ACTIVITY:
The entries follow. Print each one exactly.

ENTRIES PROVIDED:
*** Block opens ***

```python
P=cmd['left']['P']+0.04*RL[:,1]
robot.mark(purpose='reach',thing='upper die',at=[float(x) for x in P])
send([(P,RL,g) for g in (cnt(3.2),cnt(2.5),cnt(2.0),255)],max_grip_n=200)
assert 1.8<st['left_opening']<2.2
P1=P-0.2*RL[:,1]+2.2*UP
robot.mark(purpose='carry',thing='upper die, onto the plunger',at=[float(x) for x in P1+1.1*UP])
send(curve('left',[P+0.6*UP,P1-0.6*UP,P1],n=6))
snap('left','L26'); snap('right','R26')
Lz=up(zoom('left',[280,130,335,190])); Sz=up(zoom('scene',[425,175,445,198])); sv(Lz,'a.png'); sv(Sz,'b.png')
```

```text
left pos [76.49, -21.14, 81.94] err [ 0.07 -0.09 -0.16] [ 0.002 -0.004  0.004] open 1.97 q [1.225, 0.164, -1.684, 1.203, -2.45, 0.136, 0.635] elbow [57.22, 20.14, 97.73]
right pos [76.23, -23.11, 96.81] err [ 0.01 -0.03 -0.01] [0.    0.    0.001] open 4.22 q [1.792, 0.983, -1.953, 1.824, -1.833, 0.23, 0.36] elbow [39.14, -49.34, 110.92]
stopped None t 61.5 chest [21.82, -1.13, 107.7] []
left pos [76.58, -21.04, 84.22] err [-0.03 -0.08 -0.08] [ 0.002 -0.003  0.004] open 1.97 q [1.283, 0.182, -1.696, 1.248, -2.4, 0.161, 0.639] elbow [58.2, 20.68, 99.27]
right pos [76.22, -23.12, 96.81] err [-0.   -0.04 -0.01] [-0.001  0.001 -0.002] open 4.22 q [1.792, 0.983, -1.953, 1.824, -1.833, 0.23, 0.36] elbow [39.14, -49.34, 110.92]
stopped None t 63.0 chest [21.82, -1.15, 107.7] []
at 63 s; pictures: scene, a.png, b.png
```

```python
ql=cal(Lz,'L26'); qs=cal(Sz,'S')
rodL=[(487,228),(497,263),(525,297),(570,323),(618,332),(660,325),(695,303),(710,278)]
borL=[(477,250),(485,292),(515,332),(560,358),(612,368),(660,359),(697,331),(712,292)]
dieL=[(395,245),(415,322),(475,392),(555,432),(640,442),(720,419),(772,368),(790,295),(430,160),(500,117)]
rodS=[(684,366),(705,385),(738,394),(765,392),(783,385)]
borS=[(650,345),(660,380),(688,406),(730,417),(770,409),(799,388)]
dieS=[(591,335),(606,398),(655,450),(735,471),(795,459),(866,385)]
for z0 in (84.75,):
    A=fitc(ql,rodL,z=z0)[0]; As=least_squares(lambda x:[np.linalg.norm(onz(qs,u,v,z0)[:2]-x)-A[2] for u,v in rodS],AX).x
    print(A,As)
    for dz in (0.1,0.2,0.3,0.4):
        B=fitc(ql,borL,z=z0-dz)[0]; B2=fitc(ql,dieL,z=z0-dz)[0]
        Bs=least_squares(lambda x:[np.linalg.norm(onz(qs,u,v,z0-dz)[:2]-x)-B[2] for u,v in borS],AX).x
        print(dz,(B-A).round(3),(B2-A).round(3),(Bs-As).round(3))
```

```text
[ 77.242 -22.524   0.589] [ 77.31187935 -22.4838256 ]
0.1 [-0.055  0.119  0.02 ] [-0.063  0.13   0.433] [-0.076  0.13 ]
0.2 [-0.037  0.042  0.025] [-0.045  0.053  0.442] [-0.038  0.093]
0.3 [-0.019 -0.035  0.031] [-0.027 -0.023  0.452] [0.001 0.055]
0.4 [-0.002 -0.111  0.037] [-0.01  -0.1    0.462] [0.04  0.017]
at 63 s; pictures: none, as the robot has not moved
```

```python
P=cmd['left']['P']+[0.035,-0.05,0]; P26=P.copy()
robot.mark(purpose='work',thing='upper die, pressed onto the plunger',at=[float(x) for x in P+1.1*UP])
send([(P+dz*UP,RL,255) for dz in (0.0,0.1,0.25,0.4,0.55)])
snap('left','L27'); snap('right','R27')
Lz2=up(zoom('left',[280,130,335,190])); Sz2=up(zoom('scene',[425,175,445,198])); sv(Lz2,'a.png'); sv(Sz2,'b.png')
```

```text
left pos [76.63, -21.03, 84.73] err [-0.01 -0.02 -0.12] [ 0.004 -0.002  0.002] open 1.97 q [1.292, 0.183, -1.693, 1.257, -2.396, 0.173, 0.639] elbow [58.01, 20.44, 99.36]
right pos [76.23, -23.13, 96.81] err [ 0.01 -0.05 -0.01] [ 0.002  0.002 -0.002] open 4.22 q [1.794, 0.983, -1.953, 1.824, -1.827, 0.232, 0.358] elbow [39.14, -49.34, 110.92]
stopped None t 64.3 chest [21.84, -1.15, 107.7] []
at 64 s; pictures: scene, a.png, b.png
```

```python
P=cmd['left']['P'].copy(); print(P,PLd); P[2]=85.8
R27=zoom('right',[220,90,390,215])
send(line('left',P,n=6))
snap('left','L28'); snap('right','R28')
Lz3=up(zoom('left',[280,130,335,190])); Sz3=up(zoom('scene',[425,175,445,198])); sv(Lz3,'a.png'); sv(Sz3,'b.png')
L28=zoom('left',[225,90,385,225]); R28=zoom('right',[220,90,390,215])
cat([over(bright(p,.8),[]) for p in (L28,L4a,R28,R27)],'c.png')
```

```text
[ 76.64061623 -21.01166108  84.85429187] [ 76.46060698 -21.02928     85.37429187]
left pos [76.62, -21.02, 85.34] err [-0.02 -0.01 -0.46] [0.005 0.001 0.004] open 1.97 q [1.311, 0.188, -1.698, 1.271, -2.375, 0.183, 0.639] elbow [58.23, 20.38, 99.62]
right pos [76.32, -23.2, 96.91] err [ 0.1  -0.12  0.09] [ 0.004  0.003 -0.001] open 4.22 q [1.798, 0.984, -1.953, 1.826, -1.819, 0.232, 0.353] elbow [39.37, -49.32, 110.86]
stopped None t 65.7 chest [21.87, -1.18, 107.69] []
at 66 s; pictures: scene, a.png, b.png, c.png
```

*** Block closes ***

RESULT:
```python
P=cmd['left']['P']+0.04*RL[:,1]
robot.mark(purpose='reach',thing='upper die',at=[float(x) for x in P])
send([(P,RL,g) for g in (cnt(3.2),cnt(2.5),cnt(2.0),255)],max_grip_n=200)
assert 1.8<st['left_opening']<2.2
P1=P-0.2*RL[:,1]+2.2*UP
robot.mark(purpose='carry',thing='upper die, onto the plunger',at=[float(x) for x in P1+1.1*UP])
send(curve('left',[P+0.6*UP,P1-0.6*UP,P1],n=6))
snap('left','L26'); snap('right','R26')
Lz=up(zoom('left',[280,130,335,190])); Sz=up(zoom('scene',[425,175,445,198])); sv(Lz,'a.png'); sv(Sz,'b.png')
```

```text
left pos [76.49, -21.14, 81.94] err [ 0.07 -0.09 -0.16] [ 0.002 -0.004  0.004] open 1.97 q [1.225, 0.164, -1.684, 1.203, -2.45, 0.136, 0.635] elbow [57.22, 20.14, 97.73]
right pos [76.23, -23.11, 96.81] err [ 0.01 -0.03 -0.01] [0.    0.    0.001] open 4.22 q [1.792, 0.983, -1.953, 1.824, -1.833, 0.23, 0.36] elbow [39.14, -49.34, 110.92]
stopped None t 61.5 chest [21.82, -1.13, 107.7] []
left pos [76.58, -21.04, 84.22] err [-0.03 -0.08 -0.08] [ 0.002 -0.003  0.004] open 1.97 q [1.283, 0.182, -1.696, 1.248, -2.4, 0.161, 0.639] elbow [58.2, 20.68, 99.27]
right pos [76.22, -23.12, 96.81] err [-0.   -0.04 -0.01] [-0.001  0.001 -0.002] open 4.22 q [1.792, 0.983, -1.953, 1.824, -1.833, 0.23, 0.36] elbow [39.14, -49.34, 110.92]
stopped None t 63.0 chest [21.82, -1.15, 107.7] []
at 63 s; pictures: scene, a.png, b.png
```

```python
ql=cal(Lz,'L26'); qs=cal(Sz,'S')
rodL=[(487,228),(497,263),(525,297),(570,323),(618,332),(660,325),(695,303),(710,278)]
borL=[(477,250),(485,292),(515,332),(560,358),(612,368),(660,359),(697,331),(712,292)]
dieL=[(395,245),(415,322),(475,392),(555,432),(640,442),(720,419),(772,368),(790,295),(430,160),(500,117)]
rodS=[(684,366),(705,385),(738,394),(765,392),(783,385)]
borS=[(650,345),(660,380),(688,406),(730,417),(770,409),(799,388)]
dieS=[(591,335),(606,398),(655,450),(735,471),(795,459),(866,385)]
for z0 in (84.75,):
    A=fitc(ql,rodL,z=z0)[0]; As=least_squares(lambda x:[np.linalg.norm(onz(qs,u,v,z0)[:2]-x)-A[2] for u,v in rodS],AX).x
    print(A,As)
    for dz in (0.1,0.2,0.3,0.4):
        B=fitc(ql,borL,z=z0-dz)[0]; B2=fitc(ql,dieL,z=z0-dz)[0]
        Bs=least_squares(lambda x:[np.linalg.norm(onz(qs,u,v,z0-dz)[:2]-x)-B[2] for u,v in borS],AX).x
        print(dz,(B-A).round(3),(B2-A).round(3),(Bs-As).round(3))
```

```text
[ 77.242 -22.524   0.589] [ 77.31187935 -22.4838256 ]
0.1 [-0.055  0.119  0.02 ] [-0.063  0.13   0.433] [-0.076  0.13 ]
0.2 [-0.037  0.042  0.025] [-0.045  0.053  0.442] [-0.038  0.093]
0.3 [-0.019 -0.035  0.031] [-0.027 -0.023  0.452] [0.001 0.055]
0.4 [-0.002 -0.111  0.037] [-0.01  -0.1    0.462] [0.04  0.017]
at 63 s; pictures: none, as the robot has not moved
```

```python
P=cmd['left']['P']+[0.035,-0.05,0]; P26=P.copy()
robot.mark(purpose='work',thing='upper die, pressed onto the plunger',at=[float(x) for x in P+1.1*UP])
send([(P+dz*UP,RL,255) for dz in (0.0,0.1,0.25,0.4,0.55)])
snap('left','L27'); snap('right','R27')
Lz2=up(zoom('left',[280,130,335,190])); Sz2=up(zoom('scene',[425,175,445,198])); sv(Lz2,'a.png'); sv(Sz2,'b.png')
```

```text
left pos [76.63, -21.03, 84.73] err [-0.01 -0.02 -0.12] [ 0.004 -0.002  0.002] open 1.97 q [1.292, 0.183, -1.693, 1.257, -2.396, 0.173, 0.639] elbow [58.01, 20.44, 99.36]
right pos [76.23, -23.13, 96.81] err [ 0.01 -0.05 -0.01] [ 0.002  0.002 -0.002] open 4.22 q [1.794, 0.983, -1.953, 1.824, -1.827, 0.232, 0.358] elbow [39.14, -49.34, 110.92]
stopped None t 64.3 chest [21.84, -1.15, 107.7] []
at 64 s; pictures: scene, a.png, b.png
```

```python
P=cmd['left']['P'].copy(); print(P,PLd); P[2]=85.8
R27=zoom('right',[220,90,390,215])
send(line('left',P,n=6))
snap('left','L28'); snap('right','R28')
Lz3=up(zoom('left',[280,130,335,190])); Sz3=up(zoom('scene',[425,175,445,198])); sv(Lz3,'a.png'); sv(Sz3,'b.png')
L28=zoom('left',[225,90,385,225]); R28=zoom('right',[220,90,390,215])
cat([over(bright(p,.8),[]) for p in (L28,L4a,R28,R27)],'c.png')
```

```text
[ 76.64061623 -21.01166108  84.85429187] [ 76.46060698 -21.02928     85.37429187]
left pos [76.62, -21.02, 85.34] err [-0.02 -0.01 -0.46] [0.005 0.001 0.004] open 1.97 q [1.311, 0.188, -1.698, 1.271, -2.375, 0.183, 0.639] elbow [58.23, 20.38, 99.62]
right pos [76.32, -23.2, 96.91] err [ 0.1  -0.12  0.09] [ 0.004  0.003 -0.001] open 4.22 q [1.798, 0.984, -1.953, 1.826, -1.819, 0.232, 0.353] elbow [39.37, -49.32, 110.86]
stopped None t 65.7 chest [21.87, -1.18, 107.69] []
at 66 s; pictures: scene, a.png, b.png, c.png
```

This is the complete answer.